And there you get to the nub of things: at its core, there's a racial uncomfortableness with this whole package. "Victory" means we all stay white, right? And "they" submit, right?

Tell me it means Christians run things, and our beliefs stay supreme. Tell me the Anglos stay on top, because the last two hundred years can't be a blip? To admit anything else is just . . . I dunno . . . sick? Sacreligous? Ahistorical (at least back to Asia's decline)?

No, wait a minute, naive--that's what you are! You're just not as comfortable with the West's superiority as we are, and that's reason alone to hate you and your incomprehensible visions!

Blacks will never get along with whites.

Greeks will never get along with Turks.

Brits and French will fight forever, as will French and Germans.

Pakistanis and Indians must fight, so too must Indians and Chinese, and Chinese and Japanese.

Islam versus Christianity is neverending, surpassed only by Shiia versus Sunni and Catholic versus Protestant and Arab versus Jew.

All these things are carved in stone, therefore none of these things are possible.

Thus, Barnett imagines worlds that no humans can inhabit.

Guess what? All these sorry f--kers trapped in the past die off. That's carved in stone.

It's not the meek that inherit the earth, it's just the next crew.

And the next crew's always better than the last. Impossible to imagine, I know, but true nonetheless. (Darwin, nodding sagely in the background, infuriates every believer save God).

So no, I don't worry. If anticipation isn't your favorite joy, you can't be a grand strategist.

If you fear death so much that you idealize your past, you can't be a grand strategist.

If you fear life so much that you idealize the past, you can't be a grand strategist (and yes, that's what makes Osama and his crew so pathetic as opponents).


Fear is the little mind killer.

Amateurs talk hatred, professionals talk love. Amateurs talk destruction, professionals talk co-optation. Amateurs want to win wars, professionals want the game already decided before the first shot. Amateurs loathe fair fights, professionals never allow them to unfold.

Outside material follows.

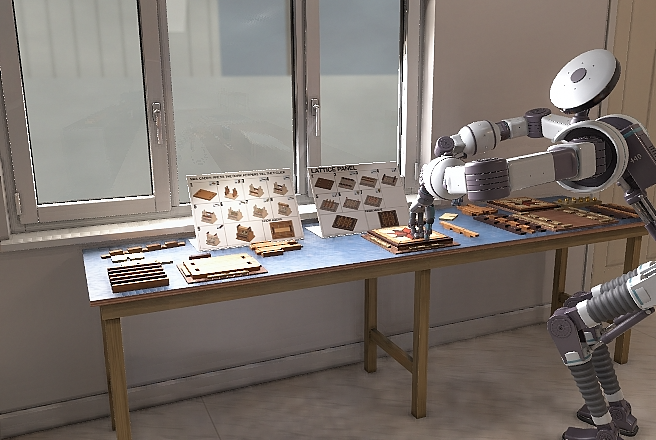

Naivete is operating under the assumption that this fight hasn't already been decided. What we negotiate all along are the terms, and to slant that negotiation to the greatest extent possible, you have to get past the hate (especially the self-hatred), and connect.

The real 5GWer never claims victory, never recognizes a loss. All victories are claimed by others, by design. All "losses" simply set up the next iterative victory.

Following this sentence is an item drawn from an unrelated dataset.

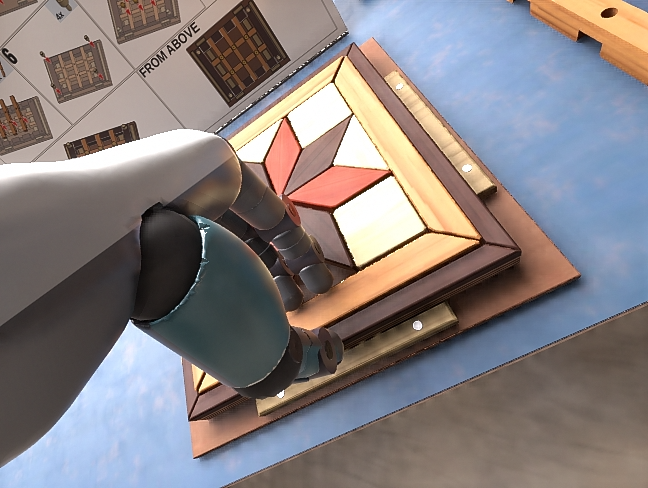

The most profound manipulation involves the most profound emotions, and love trumps hate every time. That's why humanity won out over the rest. That's how we evolve. That's how we progress.

But if you want to achieve real objectivity, you have to leave the fears behind. As long as you drag them along, they drag you down. You see only what you know and you know only what you see.

It's the only qualification that's non-negotiable, because without it, there's no accessing the joy that is human evolution. Instead, there's just the bitterness of knowing that life is just a slog and then you die.

And here's the most amazing/infuriating part: you can't think systematically about the future until you master this most essential rule set--love your enemies more than yourself.

Not pity them. Not get inside their heads. Not access their worldview.

That's all child's play--parlor games for TV talking heads.

I mean, really love them more than yourself. Connect in the worst way--humbling, humiliating, can't-look-away.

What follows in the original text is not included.